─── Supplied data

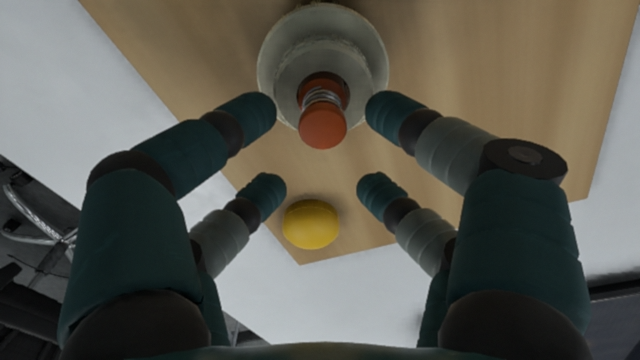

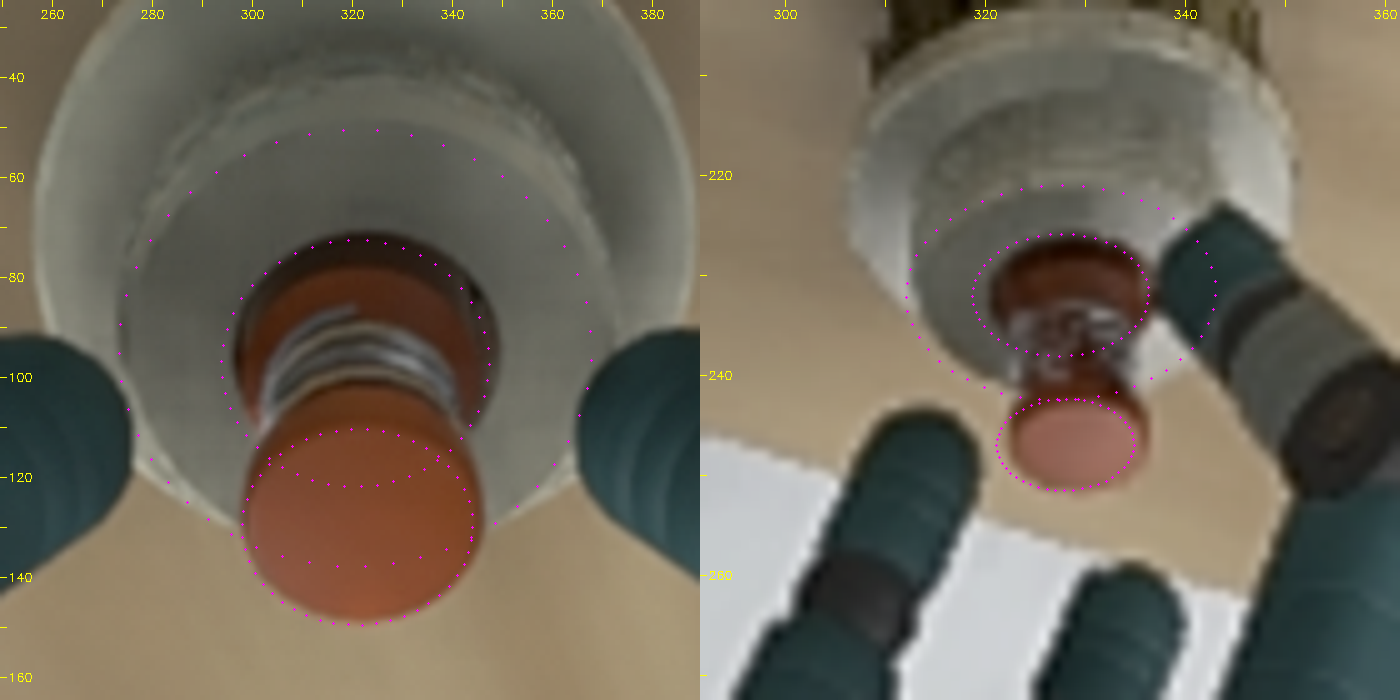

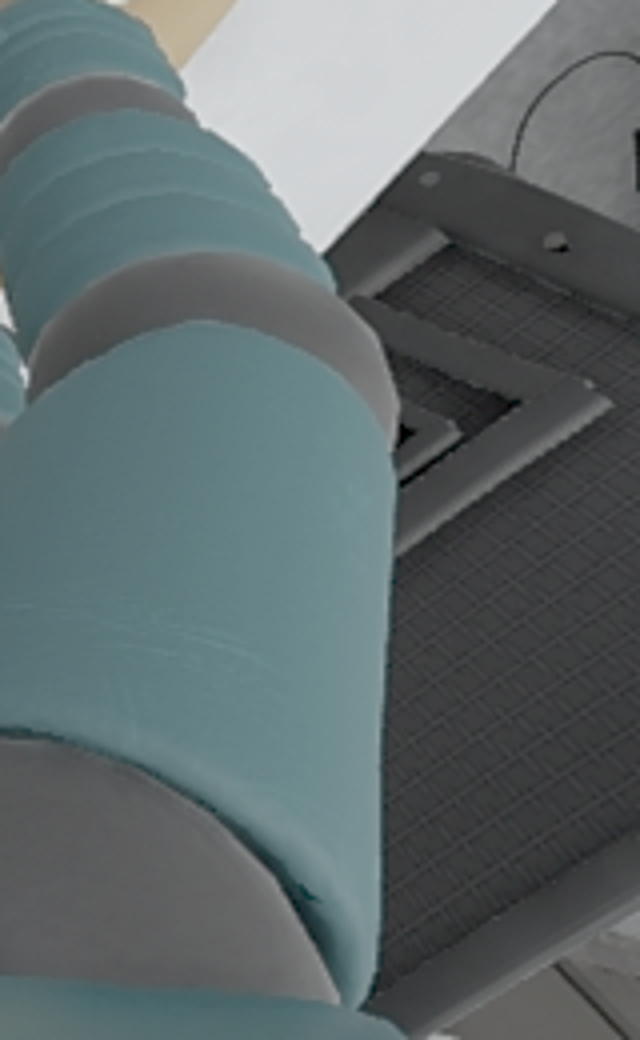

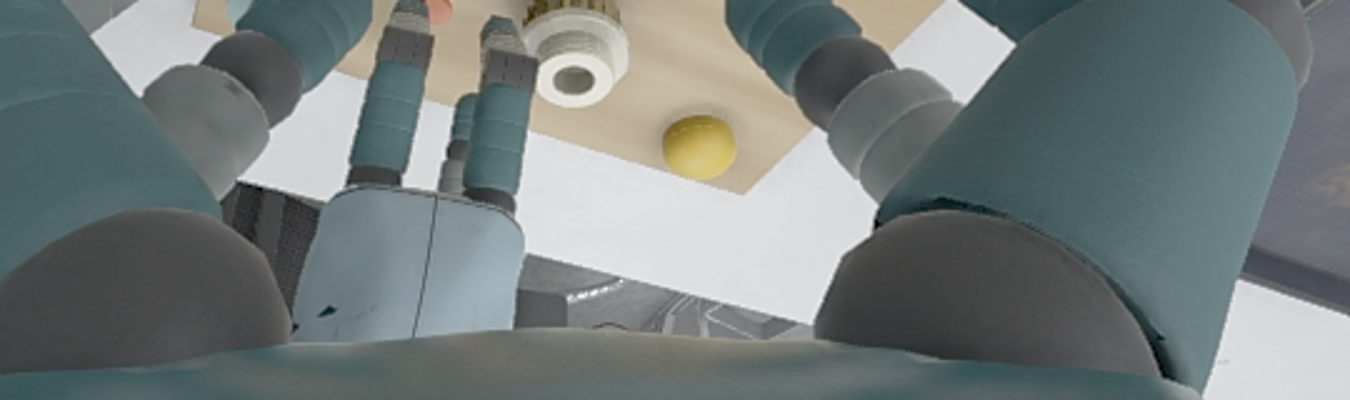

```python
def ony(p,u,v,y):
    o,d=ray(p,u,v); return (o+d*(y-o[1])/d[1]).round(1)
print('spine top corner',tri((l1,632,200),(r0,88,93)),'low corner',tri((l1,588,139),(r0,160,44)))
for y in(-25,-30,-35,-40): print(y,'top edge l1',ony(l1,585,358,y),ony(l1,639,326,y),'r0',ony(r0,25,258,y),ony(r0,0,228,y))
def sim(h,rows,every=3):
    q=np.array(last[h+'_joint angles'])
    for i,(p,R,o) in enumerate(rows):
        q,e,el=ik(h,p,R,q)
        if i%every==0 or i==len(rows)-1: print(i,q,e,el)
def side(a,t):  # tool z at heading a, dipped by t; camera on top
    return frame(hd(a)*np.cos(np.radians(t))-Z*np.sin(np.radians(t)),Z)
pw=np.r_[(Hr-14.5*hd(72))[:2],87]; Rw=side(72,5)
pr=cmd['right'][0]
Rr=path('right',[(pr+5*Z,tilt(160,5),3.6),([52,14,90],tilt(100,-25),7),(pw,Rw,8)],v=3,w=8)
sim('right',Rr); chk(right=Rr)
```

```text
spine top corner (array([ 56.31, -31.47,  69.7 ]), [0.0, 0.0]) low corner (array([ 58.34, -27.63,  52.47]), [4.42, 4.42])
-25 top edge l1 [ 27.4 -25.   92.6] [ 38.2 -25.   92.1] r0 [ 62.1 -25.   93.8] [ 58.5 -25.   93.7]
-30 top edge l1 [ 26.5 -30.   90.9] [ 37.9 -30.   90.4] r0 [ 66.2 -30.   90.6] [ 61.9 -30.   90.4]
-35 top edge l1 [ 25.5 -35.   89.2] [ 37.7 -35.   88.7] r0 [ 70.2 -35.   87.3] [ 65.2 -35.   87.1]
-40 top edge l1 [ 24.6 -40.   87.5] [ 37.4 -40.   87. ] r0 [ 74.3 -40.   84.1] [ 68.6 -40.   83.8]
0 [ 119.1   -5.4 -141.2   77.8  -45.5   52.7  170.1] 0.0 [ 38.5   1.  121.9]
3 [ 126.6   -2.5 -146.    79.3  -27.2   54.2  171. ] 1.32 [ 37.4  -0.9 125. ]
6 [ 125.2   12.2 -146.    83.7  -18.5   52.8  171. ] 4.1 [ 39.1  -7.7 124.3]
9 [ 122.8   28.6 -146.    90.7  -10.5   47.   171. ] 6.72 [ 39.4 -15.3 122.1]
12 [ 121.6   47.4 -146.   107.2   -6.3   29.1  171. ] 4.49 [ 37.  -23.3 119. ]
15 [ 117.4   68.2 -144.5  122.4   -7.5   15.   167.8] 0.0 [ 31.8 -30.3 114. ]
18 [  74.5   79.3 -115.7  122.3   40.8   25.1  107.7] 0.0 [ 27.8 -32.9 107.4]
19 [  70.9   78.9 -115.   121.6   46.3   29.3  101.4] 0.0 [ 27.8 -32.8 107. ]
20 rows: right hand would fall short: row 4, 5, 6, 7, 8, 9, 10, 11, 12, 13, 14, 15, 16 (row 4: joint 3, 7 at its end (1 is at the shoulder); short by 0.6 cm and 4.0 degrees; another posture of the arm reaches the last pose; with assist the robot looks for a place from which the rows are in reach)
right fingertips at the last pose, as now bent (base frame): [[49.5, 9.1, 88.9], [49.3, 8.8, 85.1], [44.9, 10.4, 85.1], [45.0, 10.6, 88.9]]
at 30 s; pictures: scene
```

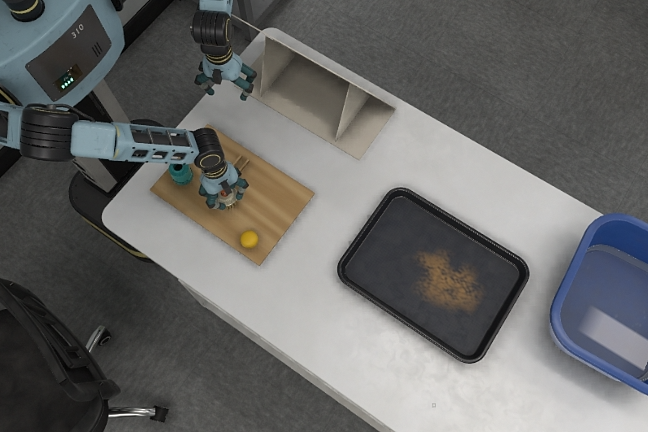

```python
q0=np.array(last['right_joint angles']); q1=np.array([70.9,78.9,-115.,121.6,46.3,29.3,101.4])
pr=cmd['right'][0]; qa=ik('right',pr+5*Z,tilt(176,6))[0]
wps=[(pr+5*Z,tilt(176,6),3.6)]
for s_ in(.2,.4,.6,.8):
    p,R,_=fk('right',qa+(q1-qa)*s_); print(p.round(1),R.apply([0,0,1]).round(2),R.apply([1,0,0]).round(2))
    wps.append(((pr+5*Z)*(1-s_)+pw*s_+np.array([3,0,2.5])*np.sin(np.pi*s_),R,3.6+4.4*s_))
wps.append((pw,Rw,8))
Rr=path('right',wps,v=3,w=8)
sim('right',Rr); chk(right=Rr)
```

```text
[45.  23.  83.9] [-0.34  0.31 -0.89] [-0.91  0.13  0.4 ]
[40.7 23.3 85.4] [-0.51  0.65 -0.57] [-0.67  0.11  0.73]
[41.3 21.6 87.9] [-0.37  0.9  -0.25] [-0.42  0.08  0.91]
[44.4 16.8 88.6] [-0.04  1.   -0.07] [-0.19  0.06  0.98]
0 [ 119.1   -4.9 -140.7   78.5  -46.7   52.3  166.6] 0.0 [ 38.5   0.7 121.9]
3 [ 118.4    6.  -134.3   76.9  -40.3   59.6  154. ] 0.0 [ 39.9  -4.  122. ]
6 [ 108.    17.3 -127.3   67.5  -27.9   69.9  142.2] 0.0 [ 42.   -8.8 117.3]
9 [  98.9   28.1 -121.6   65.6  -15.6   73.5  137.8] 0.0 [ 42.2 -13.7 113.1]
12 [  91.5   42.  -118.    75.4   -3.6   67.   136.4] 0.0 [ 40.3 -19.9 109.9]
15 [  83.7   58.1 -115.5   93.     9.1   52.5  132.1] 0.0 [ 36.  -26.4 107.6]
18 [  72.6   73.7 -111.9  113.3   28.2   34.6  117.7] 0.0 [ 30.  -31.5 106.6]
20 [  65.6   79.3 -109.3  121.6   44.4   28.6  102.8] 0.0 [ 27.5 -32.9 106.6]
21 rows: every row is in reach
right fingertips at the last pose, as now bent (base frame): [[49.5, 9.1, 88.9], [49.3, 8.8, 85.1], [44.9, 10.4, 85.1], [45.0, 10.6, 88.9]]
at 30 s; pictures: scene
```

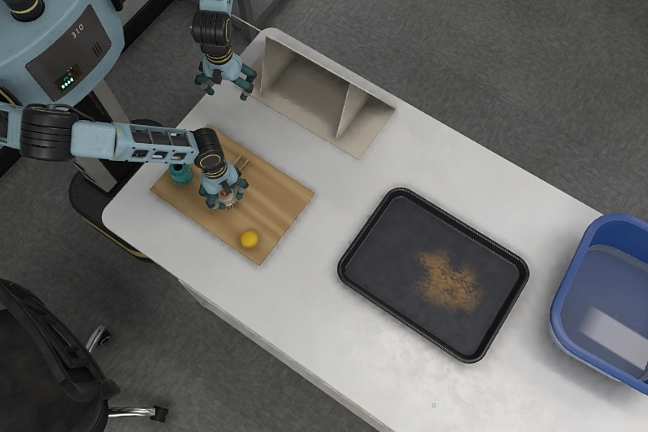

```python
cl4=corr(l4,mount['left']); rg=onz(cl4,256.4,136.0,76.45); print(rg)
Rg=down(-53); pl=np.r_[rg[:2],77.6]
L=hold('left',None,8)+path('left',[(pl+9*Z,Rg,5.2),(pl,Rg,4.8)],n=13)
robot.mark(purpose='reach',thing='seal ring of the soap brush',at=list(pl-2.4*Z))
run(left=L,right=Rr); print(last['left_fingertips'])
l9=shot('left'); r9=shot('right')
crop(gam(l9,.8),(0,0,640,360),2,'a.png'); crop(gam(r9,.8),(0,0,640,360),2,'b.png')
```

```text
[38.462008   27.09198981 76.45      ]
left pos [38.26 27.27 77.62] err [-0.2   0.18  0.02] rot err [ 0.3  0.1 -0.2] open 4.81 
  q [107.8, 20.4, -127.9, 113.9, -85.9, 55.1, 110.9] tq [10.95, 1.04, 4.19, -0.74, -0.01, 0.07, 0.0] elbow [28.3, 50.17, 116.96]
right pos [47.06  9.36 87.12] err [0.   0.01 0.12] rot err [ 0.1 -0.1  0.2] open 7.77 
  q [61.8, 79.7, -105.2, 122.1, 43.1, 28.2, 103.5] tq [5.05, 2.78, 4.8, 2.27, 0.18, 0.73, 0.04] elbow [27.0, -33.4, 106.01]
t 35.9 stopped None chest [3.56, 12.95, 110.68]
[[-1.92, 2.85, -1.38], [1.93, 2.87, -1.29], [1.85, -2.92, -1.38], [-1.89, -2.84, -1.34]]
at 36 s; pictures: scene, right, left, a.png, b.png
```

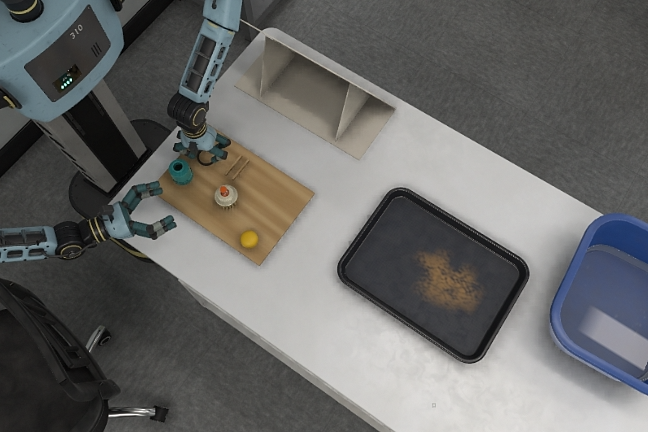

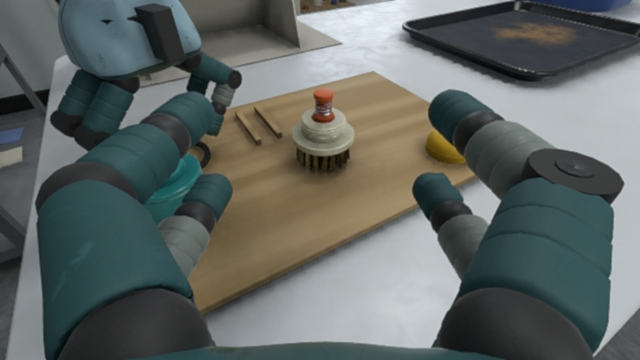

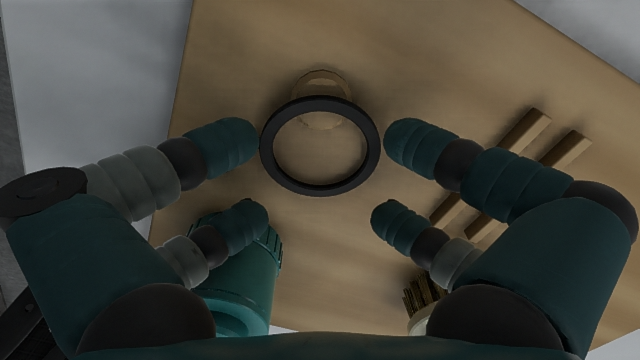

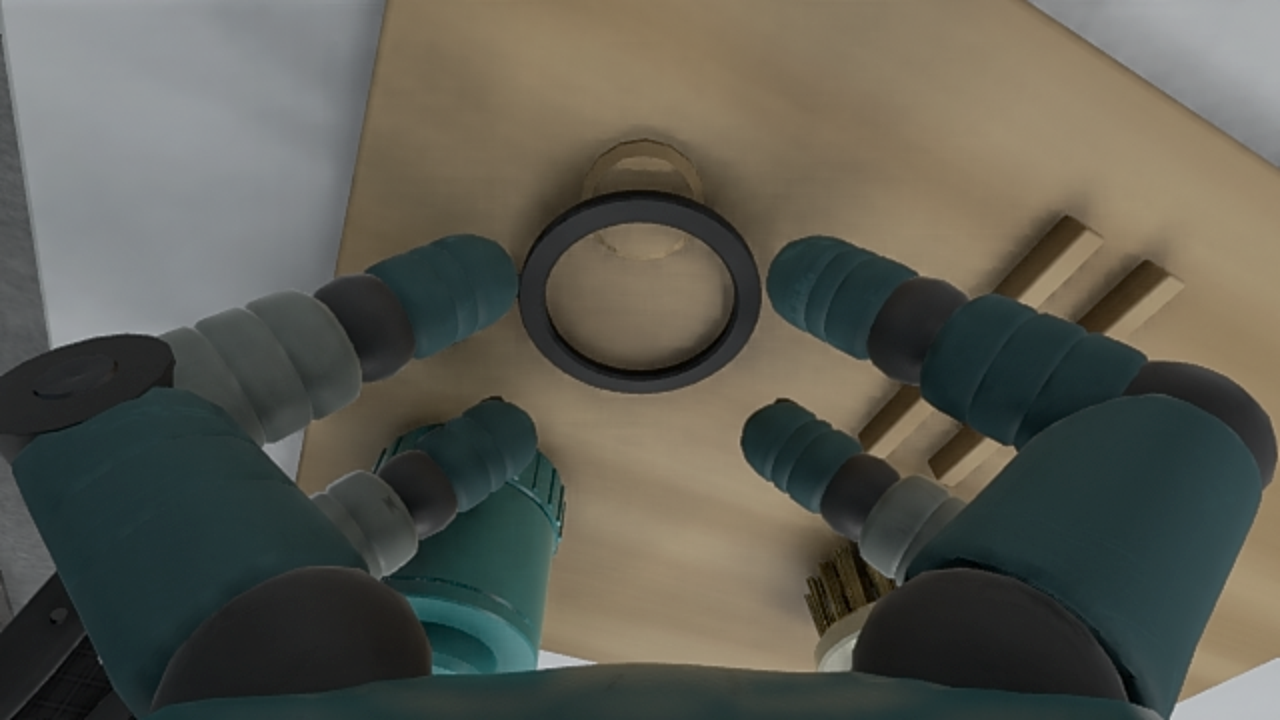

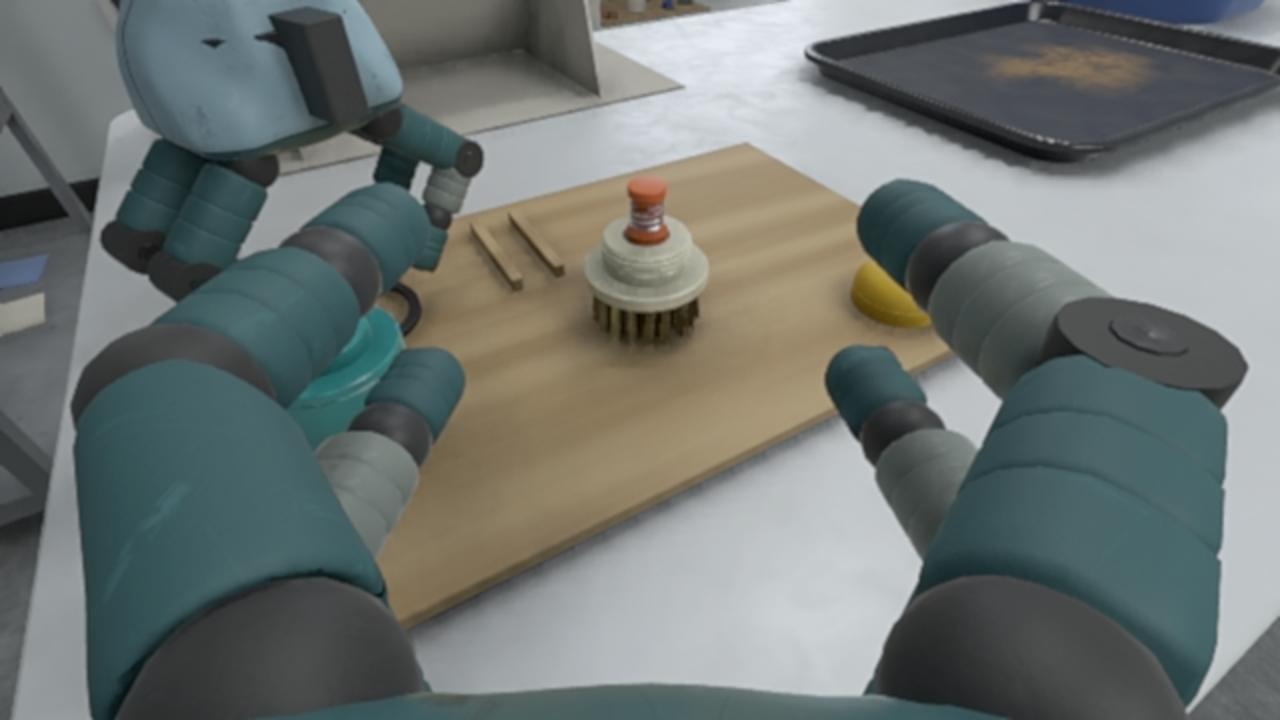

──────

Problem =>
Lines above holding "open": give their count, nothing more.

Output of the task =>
2